Dimension Reduction and Clustering - iffatAGheyas/bioinformatics-tutorial-wiki GitHub Wiki

6.1.5 Dimensionality Reduction & Clustering

After selecting highly variable genes (HVGs), we reduce dimensionality, build a cell–cell graph, cluster cells, and visualize in 2D.

A. Principal Component Analysis (PCA)
  • Purpose: capture the main axes of variation in your data
  • Scanpy (Python)
  # compute PCA
  sc.tl.pca(adata, svd_solver='arpack')
  # visualize explained variance
  sc.pl.pca_variance_ratio(adata, log=True, n_pcs=50)

Seurat (R)

# compute PCA on variable features
seurat_obj <- RunPCA(seurat_obj, features=VariableFeatures(seurat_obj))
# elbow plot to choose # of PCs
ElbowPlot(seurat_obj, ndims=50)

B. Neighborhood Graph (k-Nearest Neighbors)

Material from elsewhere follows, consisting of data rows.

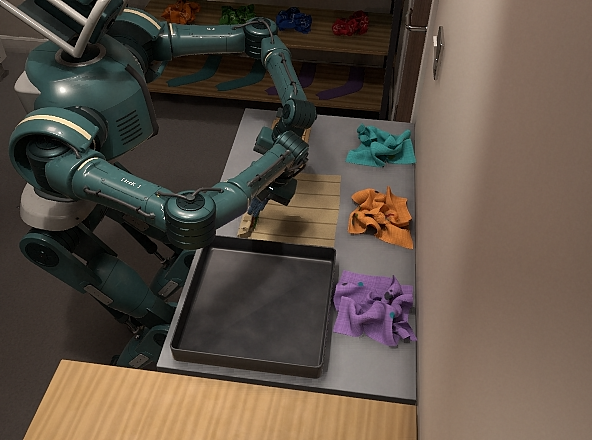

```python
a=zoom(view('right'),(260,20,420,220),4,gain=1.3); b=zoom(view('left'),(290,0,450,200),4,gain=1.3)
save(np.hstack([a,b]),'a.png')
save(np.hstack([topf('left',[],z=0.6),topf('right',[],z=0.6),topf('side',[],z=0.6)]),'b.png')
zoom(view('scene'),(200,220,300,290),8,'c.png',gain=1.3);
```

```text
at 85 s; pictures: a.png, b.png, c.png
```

  • Purpose: connect each cell to its k nearest neighbors in PC space
  • Scanpy:
sc.pp.neighbors(adata, 
                n_neighbors=15,   # number of neighbors
                n_pcs=30)         # number of PCs to use
  • Seurat
seurat_obj <- FindNeighbors(
  seurat_obj,
  dims = 1:30,         # use top 30 PCs
  k.param = 15         # number of neighbors
)

C. UMAP & t-SNE Visualization

  • UMAP: preserves local + global structure; fast

  • t-SNE: preserves local neighborhoods; may distort global distances

  • Scanpy (Python)

# UMAP
sc.tl.umap(adata)
sc.pl.umap(adata, color=['leiden','n_genes'], size=20)

# t-SNE (optional)
sc.tl.tsne(adata, n_pcs=30)
sc.pl.tsne(adata, color='leiden', size=20)
  • Seurat
# UMAP
seurat_obj <- RunUMAP(seurat_obj, dims = 1:30)
DimPlot(seurat_obj, reduction = "umap", label = TRUE)

# t-SNE
seurat_obj <- RunTSNE(seurat_obj, dims = 1:30)
DimPlot(seurat_obj, reduction = "tsne", label = TRUE)

D. Clustering (Leiden / Louvain)

  • Purpose: group cells into putative cell types or states

  • Scanpy (Leiden)

sc.tl.leiden(adata, resolution=0.5)
sc.pl.umap(adata, color='leiden')
  • Seurat (Louvain)
seurat_obj <- FindClusters(
  seurat_obj,
  resolution = 0.5,    # adjust to get more/fewer clusters
  algorithm = 1        # 1 = Louvain; 4 = Leiden
)
DimPlot(seurat_obj, label = TRUE)

E. Best Practices

  • Choose the number of PCs by inspecting the elbow plot or variance ratio.
  • Tune n_neighbors (10–30) and resolution (0.2–1.2) to match expected biological granularity.
  • Always visualize both UMAP and t-SNE to confirm clustering consistency.
  • Annotate clusters using known marker genes (see Section 6.1.6).